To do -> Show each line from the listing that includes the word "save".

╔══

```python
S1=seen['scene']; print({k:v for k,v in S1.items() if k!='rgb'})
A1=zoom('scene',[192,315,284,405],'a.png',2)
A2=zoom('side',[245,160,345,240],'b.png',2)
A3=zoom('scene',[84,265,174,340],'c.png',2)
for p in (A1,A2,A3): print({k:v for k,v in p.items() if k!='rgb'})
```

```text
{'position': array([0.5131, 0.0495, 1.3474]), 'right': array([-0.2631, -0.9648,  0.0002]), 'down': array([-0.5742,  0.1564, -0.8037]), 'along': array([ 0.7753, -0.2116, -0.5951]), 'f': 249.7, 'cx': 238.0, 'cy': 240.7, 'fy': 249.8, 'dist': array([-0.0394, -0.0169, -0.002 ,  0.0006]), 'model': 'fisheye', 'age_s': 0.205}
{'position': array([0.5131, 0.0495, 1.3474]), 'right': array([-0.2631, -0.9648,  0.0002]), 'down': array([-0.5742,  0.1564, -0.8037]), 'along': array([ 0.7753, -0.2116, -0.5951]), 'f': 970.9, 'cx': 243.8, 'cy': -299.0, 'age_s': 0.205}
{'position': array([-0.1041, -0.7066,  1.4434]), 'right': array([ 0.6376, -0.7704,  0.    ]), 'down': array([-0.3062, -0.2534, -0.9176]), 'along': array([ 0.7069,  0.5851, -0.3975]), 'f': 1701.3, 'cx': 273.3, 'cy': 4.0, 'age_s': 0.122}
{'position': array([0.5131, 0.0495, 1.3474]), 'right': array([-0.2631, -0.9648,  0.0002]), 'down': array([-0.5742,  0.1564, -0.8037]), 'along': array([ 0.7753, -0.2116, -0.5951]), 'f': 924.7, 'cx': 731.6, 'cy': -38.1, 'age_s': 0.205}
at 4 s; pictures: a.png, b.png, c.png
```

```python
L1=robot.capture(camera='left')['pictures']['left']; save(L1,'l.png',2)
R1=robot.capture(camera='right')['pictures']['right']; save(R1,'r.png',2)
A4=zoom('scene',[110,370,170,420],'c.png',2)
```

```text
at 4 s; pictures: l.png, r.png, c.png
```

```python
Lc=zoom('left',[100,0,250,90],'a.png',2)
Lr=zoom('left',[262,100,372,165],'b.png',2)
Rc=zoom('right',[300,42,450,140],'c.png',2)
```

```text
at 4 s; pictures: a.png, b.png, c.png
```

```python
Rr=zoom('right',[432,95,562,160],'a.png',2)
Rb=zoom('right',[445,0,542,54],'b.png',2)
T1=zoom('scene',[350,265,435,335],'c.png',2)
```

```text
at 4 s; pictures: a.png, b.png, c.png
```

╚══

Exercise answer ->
L1=robot.capture(camera='left')['pictures']['left']; save(L1,'l.png',2)
R1=robot.capture(camera='right')['pictures']['right']; save(R1,'r.png',2)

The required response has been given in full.